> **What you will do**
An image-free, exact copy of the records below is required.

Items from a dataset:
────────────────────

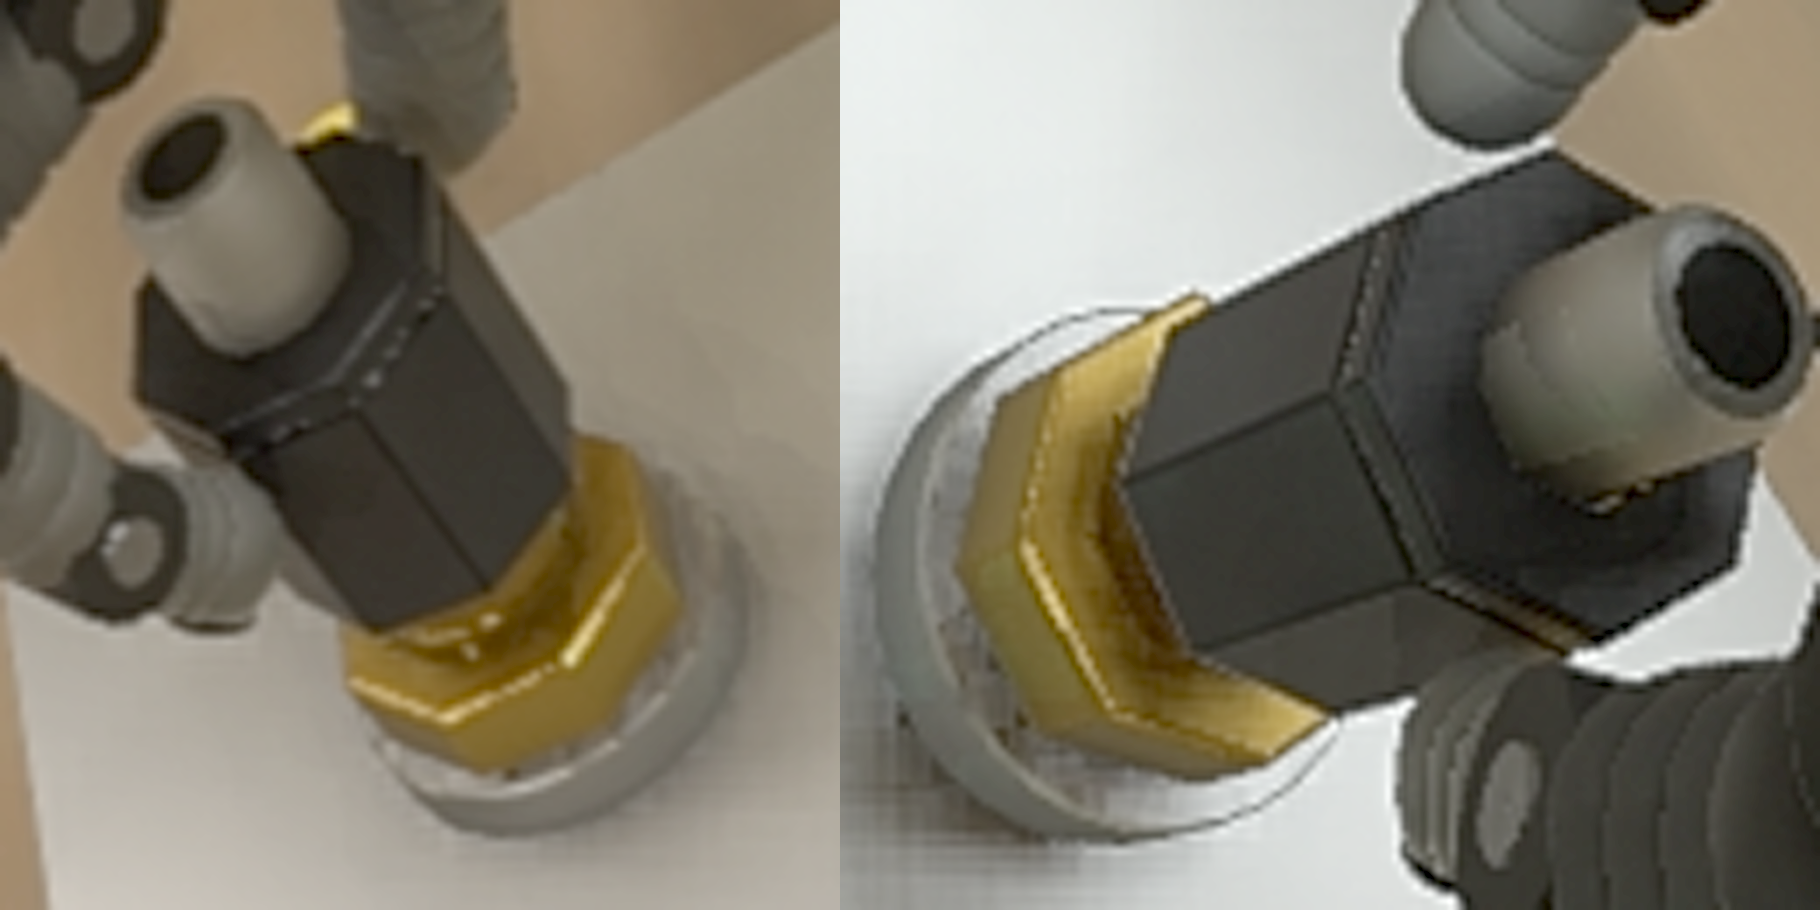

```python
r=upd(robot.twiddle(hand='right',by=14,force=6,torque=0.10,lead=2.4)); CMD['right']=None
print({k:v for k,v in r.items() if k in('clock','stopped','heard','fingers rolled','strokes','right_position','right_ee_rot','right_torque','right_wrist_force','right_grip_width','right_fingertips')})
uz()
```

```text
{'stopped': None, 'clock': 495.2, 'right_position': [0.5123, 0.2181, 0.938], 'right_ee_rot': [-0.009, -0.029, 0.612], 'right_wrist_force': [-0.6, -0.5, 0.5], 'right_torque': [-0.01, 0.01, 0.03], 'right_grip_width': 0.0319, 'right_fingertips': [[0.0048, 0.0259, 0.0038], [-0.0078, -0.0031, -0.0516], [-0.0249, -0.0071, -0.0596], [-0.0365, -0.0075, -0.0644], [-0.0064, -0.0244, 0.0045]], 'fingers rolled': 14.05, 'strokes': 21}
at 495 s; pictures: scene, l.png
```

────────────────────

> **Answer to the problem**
```python
r=upd(robot.twiddle(hand='right',by=14,force=6,torque=0.10,lead=2.4)); CMD['right']=None
print({k:v for k,v in r.items() if k in('clock','stopped','heard','fingers rolled','strokes','right_position','right_ee_rot','right_torque','right_wrist_force','right_grip_width','right_fingertips')})
uz()
```

```text
{'stopped': None, 'clock': 495.2, 'right_position': [0.5123, 0.2181, 0.938], 'right_ee_rot': [-0.009, -0.029, 0.612], 'right_wrist_force': [-0.6, -0.5, 0.5], 'right_torque': [-0.01, 0.01, 0.03], 'right_grip_width': 0.0319, 'right_fingertips': [[0.0048, 0.0259, 0.0038], [-0.0078, -0.0031, -0.0516], [-0.0249, -0.0071, -0.0596], [-0.0365, -0.0075, -0.0644], [-0.0064, -0.0244, 0.0045]], 'fingers rolled': 14.05, 'strokes': 21}
at 495 s; pictures: scene, l.png
```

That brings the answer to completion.